Kerry, oh Kerry, when I’m feeling down and blue, I like to hold a photograph, sit here and think of you, Your beauty it surely puts the gods to shame, Kerry, my Kerry in dreams I call your name. Your mountains in their misty cloaks, edged by the sea, Will forever remain etched in my memory. The white foaming surf as it rides to the shore, I will fondly picture it in my heart for evermore. So many years ago I left my fortune to find, The greatest treasure of them all I left there far behind. The day I left Kerry we both broke down and cried, And today I’ve just been told my dear old mother’s died. Home will never be the same with her no longer there, Silent are the rooms where once laughter filled the air. Everybody left her after our dear father died, And I just couldn’t stay there, no matter how I tried. I always meant to visit her I meant to return, But I thought too many bridges behind me I did burn.
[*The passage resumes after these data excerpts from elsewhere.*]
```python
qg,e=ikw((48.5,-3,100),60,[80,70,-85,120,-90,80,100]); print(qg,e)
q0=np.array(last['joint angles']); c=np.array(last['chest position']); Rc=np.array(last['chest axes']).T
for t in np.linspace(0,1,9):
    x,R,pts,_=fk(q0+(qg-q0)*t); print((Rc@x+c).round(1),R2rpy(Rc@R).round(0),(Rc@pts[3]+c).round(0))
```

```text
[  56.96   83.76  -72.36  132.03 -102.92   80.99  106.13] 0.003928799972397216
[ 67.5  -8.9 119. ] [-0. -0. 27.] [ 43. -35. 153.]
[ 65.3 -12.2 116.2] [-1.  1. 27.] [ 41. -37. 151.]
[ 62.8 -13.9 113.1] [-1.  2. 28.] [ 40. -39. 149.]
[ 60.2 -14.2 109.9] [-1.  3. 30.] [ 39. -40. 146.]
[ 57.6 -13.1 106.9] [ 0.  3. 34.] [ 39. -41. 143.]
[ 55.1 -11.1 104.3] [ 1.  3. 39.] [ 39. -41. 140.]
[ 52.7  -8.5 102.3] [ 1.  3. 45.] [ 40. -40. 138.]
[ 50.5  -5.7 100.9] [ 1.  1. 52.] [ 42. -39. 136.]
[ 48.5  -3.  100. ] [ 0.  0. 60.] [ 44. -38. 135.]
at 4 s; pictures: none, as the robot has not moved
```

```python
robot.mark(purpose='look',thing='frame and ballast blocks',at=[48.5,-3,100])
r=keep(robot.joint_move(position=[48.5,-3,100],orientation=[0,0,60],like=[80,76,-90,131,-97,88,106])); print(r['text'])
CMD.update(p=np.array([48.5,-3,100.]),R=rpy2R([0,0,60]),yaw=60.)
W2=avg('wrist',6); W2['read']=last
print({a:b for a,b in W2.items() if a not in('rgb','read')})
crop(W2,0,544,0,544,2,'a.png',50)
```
I’d dreamed of her sweet welcome smile greeting me at the gate, But now it can never be for I’ve left it just too late. Kerry, oh Kerry, when I’m feeling down and blue, I like to hold a photograph, sit here and think of you, Your beauty it surely puts the gods to shame, Kerry, my Kerry in dreams I call your name. Your beauty it surely puts the gods to shame, Kerry, my Kerry in dreams I call your name.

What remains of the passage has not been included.